8:45-9:10 Julianne Chung, Emory University
SVD Based Filtering Methods for Image Restoration
Image restoration is the process of removing blur and noise from degraded images to recover an approximation of the original image. The mathematical model is an ill-posed inverse problem, and thus regularization must be used. In this talk we consider SVD based regularization (filtering) methods, and various schemes for choosing the regularization parameter. Matrix structure is exploited to reduce the computational complexity of the problem. Numerical experiments compare effectiveness and efficiency, and also reveal emerging relationships among the methods.
9:15-9:40 Jason Howell, Department of Mathematical Sciences, Clemson University
Applying a defect correction method to viscoelastic fluid flow
The numerical simulation of viscoelastic fluid flow becomes more difficult as a physical parameter, the Weissenberg number, increases. Specifically, at Weissenberg numbers larger than a critical value, the iterative nonlinear solver fails to converge. In this work we apply a defect correction method to the nonlinear Johnson-Segalman model for steady viscoelastic fluid flow and simulate flow through a four-to-one contraction channel. In the defect step, we artificially reduce the Weissenberg number to solve a stable nonlinear problem, then we determine the residual correction by solving a linearized version of the problem.

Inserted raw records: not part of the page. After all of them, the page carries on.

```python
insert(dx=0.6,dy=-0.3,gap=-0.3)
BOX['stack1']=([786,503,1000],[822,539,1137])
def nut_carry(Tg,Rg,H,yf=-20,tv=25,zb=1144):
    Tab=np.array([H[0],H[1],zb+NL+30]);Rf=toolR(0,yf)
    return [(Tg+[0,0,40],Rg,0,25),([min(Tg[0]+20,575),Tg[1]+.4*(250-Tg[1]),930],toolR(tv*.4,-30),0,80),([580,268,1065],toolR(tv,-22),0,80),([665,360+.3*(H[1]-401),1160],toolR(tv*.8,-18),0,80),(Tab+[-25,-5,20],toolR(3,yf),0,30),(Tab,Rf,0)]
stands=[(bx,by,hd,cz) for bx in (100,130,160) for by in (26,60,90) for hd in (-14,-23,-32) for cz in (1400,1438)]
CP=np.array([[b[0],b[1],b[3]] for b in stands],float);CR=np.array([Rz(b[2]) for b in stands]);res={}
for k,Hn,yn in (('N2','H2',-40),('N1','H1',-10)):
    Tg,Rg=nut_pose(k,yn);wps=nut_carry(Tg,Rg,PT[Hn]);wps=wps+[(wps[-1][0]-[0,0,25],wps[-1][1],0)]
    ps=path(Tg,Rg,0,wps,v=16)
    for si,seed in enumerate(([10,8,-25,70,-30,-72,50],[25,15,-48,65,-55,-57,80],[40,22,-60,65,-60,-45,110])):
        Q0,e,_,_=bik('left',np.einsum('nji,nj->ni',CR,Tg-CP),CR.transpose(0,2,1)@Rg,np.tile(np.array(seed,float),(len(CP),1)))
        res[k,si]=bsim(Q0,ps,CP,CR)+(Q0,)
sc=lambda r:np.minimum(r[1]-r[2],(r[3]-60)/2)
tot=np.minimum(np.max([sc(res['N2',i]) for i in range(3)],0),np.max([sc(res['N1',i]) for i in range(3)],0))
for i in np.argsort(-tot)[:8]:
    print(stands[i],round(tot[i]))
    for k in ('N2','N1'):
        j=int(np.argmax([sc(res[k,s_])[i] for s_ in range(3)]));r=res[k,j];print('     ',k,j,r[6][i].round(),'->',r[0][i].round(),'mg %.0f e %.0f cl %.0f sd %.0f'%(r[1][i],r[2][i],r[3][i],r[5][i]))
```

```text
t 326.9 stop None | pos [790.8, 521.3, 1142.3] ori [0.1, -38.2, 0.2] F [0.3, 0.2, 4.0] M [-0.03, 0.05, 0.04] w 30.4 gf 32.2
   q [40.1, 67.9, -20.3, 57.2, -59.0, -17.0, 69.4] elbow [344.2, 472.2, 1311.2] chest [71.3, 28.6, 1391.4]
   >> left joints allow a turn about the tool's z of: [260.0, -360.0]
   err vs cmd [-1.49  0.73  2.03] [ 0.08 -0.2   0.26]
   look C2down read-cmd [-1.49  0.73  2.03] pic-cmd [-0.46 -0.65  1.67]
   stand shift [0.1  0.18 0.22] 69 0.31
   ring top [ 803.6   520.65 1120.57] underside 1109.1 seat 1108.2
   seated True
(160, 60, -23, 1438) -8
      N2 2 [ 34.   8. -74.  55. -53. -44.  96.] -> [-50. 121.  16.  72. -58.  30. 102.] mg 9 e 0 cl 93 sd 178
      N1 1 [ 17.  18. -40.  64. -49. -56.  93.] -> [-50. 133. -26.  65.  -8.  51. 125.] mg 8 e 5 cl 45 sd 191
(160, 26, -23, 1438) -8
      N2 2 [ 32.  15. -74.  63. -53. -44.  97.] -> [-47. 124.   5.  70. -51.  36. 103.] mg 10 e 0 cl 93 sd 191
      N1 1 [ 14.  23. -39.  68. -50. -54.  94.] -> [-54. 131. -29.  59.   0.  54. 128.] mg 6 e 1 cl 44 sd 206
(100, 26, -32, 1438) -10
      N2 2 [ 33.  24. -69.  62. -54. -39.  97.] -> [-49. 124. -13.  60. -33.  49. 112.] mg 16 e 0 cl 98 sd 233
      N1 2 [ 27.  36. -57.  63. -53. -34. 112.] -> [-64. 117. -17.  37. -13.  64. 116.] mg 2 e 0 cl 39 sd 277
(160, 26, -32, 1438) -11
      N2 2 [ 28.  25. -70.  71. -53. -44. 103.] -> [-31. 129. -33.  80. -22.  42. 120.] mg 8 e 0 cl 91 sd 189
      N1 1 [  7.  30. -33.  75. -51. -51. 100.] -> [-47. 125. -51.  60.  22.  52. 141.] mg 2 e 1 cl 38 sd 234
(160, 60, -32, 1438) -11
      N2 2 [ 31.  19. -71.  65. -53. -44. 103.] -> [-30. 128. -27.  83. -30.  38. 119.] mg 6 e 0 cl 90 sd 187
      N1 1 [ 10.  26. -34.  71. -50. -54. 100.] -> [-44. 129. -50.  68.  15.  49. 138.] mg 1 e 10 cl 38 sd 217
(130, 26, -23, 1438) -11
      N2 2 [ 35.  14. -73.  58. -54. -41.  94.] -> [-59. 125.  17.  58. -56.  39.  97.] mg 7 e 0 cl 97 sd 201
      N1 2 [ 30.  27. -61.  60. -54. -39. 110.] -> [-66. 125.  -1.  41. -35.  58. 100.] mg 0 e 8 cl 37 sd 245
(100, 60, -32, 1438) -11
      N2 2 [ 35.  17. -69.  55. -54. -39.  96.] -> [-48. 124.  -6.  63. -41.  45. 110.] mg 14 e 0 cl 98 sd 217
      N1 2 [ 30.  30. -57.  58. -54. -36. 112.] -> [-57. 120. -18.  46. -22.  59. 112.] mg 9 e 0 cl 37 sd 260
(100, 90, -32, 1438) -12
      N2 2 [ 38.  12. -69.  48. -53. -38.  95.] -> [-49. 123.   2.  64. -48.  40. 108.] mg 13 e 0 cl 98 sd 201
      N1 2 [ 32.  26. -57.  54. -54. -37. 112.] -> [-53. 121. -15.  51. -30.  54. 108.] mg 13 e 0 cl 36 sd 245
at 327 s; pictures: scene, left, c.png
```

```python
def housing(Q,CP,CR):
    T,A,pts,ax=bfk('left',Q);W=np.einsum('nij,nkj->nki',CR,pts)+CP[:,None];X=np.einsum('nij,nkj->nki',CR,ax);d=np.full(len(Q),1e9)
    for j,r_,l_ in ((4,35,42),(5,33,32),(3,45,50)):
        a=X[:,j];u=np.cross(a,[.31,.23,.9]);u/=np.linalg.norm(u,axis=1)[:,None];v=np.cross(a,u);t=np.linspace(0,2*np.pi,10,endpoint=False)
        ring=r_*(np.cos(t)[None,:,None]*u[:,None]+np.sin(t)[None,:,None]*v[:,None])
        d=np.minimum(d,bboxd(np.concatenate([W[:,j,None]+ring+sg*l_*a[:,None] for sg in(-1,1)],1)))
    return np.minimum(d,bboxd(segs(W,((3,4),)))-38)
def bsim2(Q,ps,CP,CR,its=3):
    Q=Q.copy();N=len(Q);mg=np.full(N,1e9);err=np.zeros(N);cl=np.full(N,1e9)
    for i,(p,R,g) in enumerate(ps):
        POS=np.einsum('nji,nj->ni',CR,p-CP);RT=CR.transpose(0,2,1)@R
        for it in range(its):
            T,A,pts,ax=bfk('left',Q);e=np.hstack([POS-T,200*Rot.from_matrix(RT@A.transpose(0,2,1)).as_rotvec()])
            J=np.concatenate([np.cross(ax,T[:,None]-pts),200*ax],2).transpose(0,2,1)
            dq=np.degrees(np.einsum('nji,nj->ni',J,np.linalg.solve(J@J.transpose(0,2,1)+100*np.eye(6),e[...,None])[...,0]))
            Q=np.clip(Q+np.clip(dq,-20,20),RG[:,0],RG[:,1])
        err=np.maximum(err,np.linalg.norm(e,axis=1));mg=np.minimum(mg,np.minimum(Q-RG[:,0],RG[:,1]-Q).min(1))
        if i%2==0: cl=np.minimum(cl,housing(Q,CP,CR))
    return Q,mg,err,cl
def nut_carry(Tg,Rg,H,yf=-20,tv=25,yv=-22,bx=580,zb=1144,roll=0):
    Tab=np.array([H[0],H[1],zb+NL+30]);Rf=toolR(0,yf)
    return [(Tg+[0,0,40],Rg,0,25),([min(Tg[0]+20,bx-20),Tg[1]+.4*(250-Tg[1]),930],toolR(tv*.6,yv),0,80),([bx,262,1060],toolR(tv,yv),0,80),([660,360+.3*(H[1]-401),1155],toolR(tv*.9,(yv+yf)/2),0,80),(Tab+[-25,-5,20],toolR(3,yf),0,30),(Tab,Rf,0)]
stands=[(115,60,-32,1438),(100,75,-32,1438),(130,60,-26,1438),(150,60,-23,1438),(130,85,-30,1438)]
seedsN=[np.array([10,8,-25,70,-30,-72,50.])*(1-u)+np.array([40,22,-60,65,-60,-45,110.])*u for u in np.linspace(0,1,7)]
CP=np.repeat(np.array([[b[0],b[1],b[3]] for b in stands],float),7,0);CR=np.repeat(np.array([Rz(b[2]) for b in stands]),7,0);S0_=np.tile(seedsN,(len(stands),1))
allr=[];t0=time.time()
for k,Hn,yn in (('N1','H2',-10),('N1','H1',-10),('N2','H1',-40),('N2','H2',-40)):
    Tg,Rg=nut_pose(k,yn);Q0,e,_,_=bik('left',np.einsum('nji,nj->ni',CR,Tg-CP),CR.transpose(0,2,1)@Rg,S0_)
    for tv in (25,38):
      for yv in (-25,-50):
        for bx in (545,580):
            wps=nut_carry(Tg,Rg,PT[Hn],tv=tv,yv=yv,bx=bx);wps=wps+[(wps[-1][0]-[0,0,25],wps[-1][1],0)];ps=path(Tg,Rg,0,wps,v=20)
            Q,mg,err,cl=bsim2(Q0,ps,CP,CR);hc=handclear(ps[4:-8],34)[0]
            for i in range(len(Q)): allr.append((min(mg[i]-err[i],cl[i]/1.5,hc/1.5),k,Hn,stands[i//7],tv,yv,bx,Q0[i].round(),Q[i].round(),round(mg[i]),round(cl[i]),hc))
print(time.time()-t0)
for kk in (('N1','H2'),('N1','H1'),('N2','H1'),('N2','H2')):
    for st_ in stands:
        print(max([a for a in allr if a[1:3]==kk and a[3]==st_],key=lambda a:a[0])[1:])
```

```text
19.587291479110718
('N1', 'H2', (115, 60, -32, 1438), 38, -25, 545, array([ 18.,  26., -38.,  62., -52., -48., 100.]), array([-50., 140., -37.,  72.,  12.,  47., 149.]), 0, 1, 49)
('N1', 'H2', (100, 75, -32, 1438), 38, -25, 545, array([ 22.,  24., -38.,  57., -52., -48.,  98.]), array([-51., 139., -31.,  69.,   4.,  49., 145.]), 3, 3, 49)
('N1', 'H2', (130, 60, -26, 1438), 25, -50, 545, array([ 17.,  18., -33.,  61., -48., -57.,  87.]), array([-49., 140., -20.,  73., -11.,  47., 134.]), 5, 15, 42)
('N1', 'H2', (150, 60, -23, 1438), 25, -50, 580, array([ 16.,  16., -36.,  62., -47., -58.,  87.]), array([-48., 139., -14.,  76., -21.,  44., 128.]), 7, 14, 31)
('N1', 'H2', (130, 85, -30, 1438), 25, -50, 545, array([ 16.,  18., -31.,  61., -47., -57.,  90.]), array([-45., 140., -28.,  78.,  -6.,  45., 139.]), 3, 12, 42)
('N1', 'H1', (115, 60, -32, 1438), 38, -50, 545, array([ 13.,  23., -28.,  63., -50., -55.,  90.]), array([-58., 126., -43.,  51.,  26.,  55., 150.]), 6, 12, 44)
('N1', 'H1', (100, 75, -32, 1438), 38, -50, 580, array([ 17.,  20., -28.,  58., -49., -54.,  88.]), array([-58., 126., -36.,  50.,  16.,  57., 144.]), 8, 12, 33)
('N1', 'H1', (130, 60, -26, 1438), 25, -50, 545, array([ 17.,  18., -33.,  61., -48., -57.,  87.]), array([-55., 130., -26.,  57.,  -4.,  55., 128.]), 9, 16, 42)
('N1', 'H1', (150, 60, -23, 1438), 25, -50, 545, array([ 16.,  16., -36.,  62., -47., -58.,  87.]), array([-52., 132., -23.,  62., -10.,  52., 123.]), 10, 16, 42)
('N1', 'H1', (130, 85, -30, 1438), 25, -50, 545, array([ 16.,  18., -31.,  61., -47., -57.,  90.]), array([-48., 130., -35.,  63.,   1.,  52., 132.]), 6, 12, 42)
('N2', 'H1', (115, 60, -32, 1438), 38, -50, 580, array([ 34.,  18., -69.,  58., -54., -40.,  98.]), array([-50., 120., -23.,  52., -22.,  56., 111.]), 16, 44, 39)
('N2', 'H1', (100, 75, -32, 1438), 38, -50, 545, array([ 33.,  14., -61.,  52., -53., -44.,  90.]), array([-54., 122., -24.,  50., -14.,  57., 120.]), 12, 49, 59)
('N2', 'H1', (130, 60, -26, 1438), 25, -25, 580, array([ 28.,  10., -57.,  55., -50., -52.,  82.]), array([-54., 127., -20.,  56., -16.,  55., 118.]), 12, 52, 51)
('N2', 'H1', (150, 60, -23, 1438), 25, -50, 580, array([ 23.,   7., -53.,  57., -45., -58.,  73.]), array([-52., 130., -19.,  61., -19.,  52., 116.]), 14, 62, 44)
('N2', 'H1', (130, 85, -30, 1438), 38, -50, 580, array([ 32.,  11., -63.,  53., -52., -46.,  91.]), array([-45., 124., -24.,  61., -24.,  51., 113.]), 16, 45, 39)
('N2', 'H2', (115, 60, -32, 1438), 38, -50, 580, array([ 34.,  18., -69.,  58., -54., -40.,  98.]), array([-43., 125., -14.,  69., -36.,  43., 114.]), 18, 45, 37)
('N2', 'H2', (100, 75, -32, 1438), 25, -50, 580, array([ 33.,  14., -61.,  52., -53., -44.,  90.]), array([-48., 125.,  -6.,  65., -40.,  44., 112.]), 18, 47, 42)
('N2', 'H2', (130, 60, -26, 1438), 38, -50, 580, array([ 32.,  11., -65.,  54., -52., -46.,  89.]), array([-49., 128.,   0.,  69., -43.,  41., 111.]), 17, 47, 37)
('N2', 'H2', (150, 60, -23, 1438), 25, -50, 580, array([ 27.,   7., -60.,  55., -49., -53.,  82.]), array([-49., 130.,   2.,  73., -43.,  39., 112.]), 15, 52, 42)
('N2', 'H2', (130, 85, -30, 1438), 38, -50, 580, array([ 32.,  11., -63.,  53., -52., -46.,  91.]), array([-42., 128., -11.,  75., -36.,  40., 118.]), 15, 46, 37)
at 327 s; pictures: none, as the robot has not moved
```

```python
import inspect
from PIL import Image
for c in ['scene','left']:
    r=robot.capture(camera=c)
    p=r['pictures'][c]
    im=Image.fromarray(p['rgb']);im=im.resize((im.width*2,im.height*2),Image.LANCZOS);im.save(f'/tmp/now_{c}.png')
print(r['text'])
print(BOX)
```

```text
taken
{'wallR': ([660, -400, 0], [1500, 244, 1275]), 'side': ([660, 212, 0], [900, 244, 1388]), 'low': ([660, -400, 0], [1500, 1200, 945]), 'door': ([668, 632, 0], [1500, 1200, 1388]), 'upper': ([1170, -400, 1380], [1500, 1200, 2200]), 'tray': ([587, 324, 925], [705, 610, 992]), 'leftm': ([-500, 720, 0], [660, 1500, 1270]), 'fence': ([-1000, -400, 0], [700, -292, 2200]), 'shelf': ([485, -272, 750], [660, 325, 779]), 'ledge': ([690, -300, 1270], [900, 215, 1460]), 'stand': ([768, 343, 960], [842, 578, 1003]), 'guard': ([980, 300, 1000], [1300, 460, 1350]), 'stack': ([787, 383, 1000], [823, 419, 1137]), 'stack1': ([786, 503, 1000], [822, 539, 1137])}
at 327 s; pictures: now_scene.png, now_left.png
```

9:45-10:10 Kang Jin, Department of Mathematics, Auburn University
The Lattice Gas Model and Lattice BGK Model on a 2-D Hexagonal Grid
We present an overview of the HPP model and the Lattice BGK model. Details regarding to boundary condition and initial condition is discussed through implementations on driven cavity flow, Couette flow, and flow pass a plate. We give the results and analysis in different Reynolds numbers.